Luego tuve la fortuna de encontrarme con C. y juntos comenzamos nuestras respectivas musitecas. Era un gran placer intercambiar nuevos descubrimientos. Después se dio una casualidad increíble: nos encontramos con los Andreses, que no se conocían entre ellos. Ambos eran melómanos consumados y cada fin de semana iban al centro de la ciudad a comprar discos. Sin saberlo, nos convertimos en banqueros, aquella persona que lleva el dinero del punto A, donde está, al punto B, donde se necesita, y regresa a A con una plusvalía y deja una comisión en su bolsillo en el camino.
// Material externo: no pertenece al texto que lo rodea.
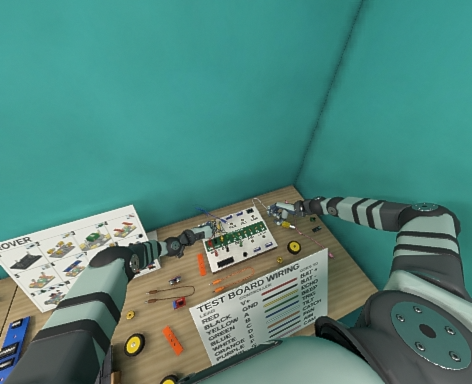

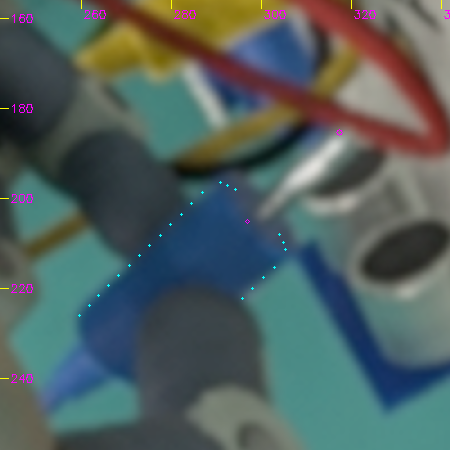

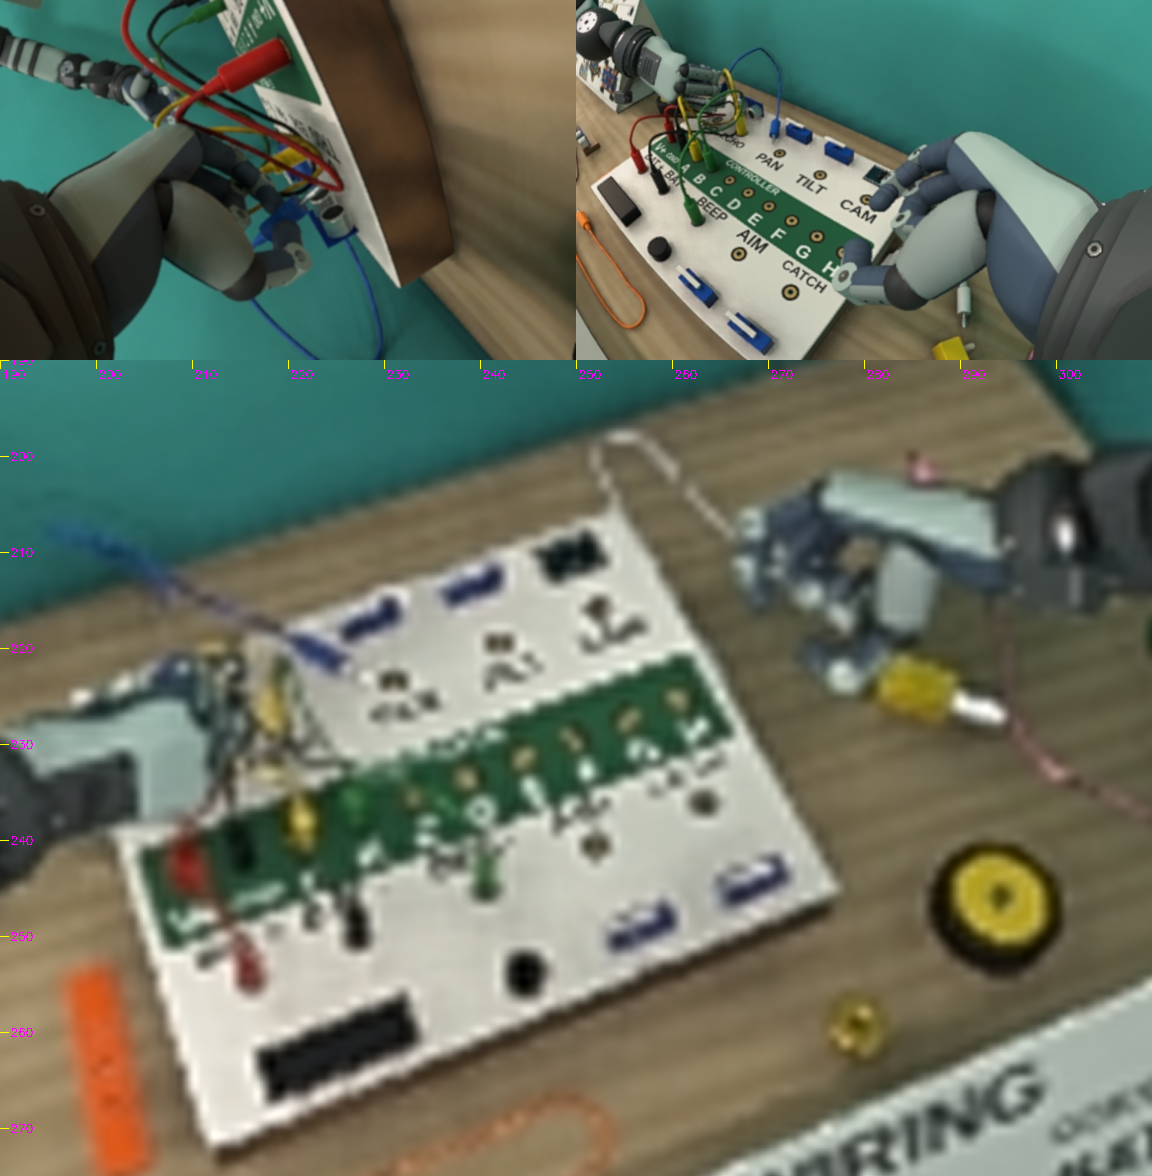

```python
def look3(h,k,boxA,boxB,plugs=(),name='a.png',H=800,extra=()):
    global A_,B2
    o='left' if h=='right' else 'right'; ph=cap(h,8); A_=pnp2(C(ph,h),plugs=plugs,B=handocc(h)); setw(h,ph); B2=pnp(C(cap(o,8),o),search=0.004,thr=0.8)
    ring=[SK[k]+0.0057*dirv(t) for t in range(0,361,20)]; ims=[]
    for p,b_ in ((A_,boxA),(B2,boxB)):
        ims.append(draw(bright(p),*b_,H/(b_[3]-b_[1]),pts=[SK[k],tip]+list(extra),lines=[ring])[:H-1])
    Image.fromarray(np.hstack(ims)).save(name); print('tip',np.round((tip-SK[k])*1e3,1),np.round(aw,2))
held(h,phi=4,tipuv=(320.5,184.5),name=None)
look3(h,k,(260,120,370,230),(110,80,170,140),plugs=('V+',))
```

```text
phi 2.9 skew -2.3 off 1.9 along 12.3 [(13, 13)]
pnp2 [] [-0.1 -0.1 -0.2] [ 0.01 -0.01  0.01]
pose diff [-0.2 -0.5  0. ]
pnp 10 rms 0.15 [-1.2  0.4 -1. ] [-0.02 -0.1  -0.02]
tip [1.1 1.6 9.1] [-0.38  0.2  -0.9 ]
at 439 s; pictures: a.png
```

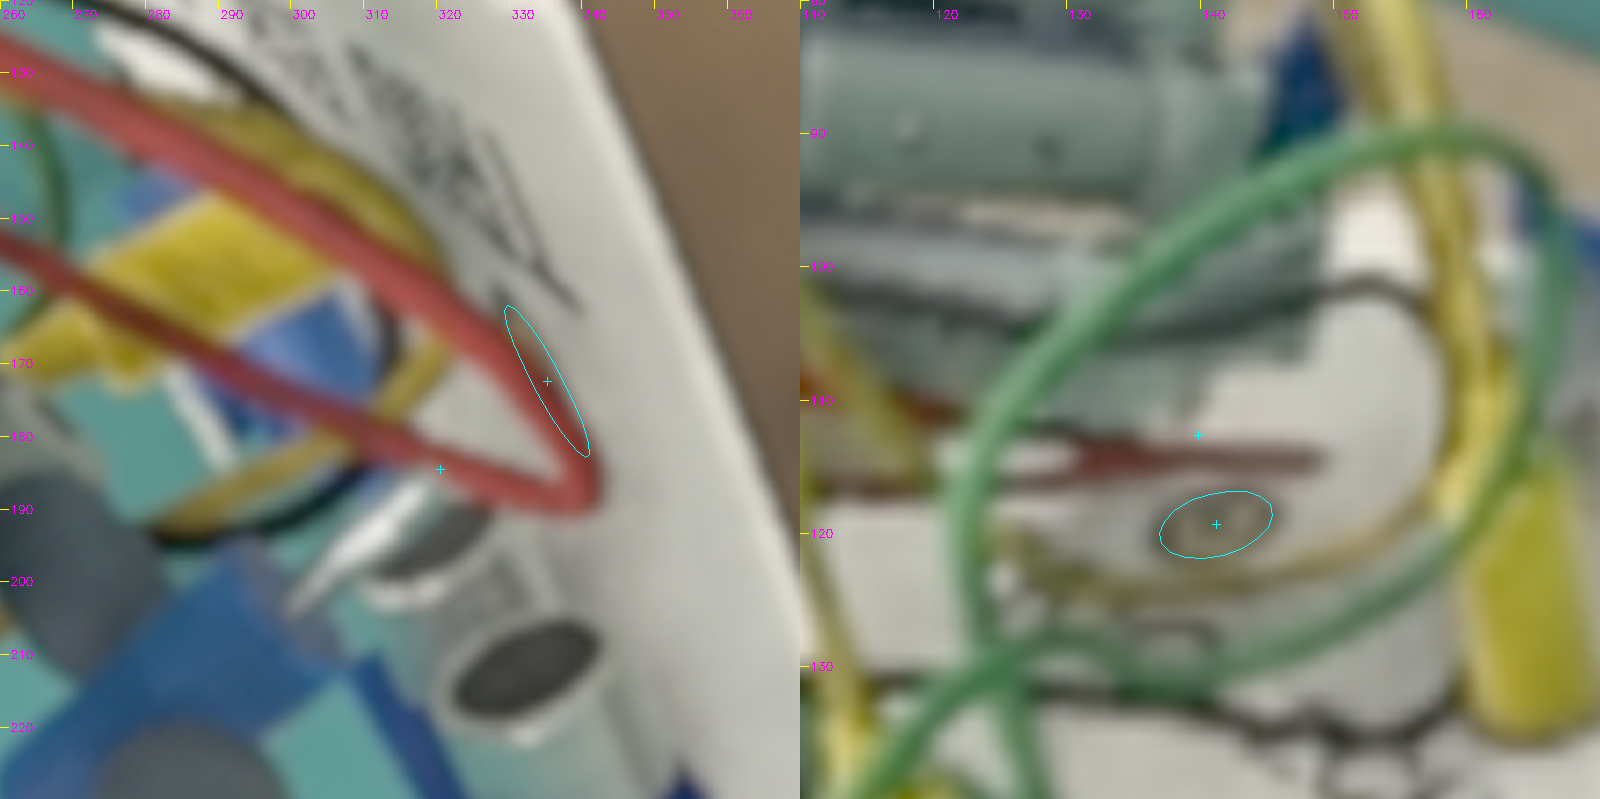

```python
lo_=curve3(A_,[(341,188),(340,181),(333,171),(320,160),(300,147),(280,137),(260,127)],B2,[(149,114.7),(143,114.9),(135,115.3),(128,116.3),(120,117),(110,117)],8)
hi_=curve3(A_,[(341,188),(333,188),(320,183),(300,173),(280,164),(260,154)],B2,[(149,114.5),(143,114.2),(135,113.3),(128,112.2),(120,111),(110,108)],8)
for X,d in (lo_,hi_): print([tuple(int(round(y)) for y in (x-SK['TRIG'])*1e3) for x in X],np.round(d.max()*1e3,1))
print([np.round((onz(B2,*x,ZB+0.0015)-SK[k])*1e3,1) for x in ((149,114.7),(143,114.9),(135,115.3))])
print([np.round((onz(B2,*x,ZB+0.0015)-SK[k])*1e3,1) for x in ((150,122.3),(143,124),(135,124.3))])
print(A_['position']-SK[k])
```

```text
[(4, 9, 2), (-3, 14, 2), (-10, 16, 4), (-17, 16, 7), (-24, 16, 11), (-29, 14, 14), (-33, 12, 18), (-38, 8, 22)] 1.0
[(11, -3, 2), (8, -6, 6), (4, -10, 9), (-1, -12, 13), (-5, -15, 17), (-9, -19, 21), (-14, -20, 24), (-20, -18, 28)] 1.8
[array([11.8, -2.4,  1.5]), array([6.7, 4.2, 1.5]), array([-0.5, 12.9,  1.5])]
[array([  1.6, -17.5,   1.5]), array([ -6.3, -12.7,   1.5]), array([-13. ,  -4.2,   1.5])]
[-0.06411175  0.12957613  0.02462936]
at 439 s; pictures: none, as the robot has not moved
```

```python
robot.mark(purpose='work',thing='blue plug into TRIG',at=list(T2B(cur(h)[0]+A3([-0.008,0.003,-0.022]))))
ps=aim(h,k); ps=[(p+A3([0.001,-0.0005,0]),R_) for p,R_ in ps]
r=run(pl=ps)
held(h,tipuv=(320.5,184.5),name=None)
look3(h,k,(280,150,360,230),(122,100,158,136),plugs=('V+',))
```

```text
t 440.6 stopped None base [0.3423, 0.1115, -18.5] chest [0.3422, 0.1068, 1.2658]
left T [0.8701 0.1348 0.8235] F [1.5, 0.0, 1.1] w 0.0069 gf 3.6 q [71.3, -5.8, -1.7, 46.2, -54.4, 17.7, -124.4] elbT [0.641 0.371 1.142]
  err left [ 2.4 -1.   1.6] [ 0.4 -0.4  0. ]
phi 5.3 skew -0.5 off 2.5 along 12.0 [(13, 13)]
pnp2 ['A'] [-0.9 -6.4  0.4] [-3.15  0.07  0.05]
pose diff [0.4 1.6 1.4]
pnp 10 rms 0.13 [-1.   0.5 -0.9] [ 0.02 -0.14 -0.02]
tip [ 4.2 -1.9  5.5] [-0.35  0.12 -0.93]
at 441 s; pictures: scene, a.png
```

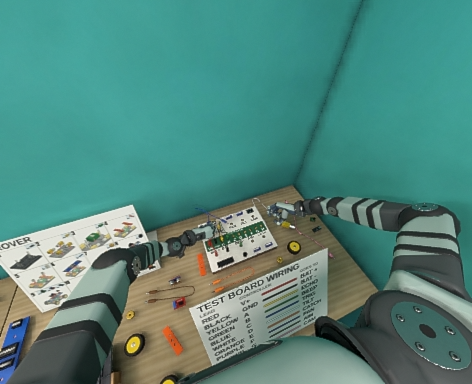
Le pedíamos prestados discos a Andrés (punto A) para copiarlos y llevarlos al otro Andrés (punto B), quien nos daba novedades para compartir con el primer Andrés (punto A). Descubrimos con impudicia nuestro carácter mezquino: podríamos presentarlos, de pronto congeniarían, pero entonces nos quedaríamos sin fuentes de alimentación: «Mejor no presentarlos». Hoy en día me alegra presentar DJs entre sí en Blip.fm y siento felicidad cuando reproducen ese encuentro primigenio con C en el que intercambiábamos novedades.

5.

Hacia los 17 o 18 empezamos a explorar con C. el centro de Bogotá solos. Antes lo caminaba con mi padre, que conservaba un apartado aéreo en el edificio de Avianca del parque Santander. Nos gustaba darnos nuestro septimazo. Con C llegamos a las tiendas de música y libros de la 19, que eran un paraíso perdido entonces. Valga la pena recordar el obituario de ese personaje entrañable que nos recibía en la Musiteca, Saúl Álvarez, por Diana Luque. Eran jornadas largas de exploración que podían terminar en la Buchholz de la 26 para hacernos con algún viejo ejemplar de la revista Eco, ver los cuadros de la galería o, si era domingo, buscar cassettes piratas de salsa clásica, pura y dura. Luego regresábamos a casa a disfrutar los tesoros encontrados.

6.

No gané la partida de Scrabble, si bien quedé muy contento con los 72 puntos que me dio la palabra melómano, habérsela presentado a mis amigos holandeses y el pequeño recorrido por este sendero de la memoria.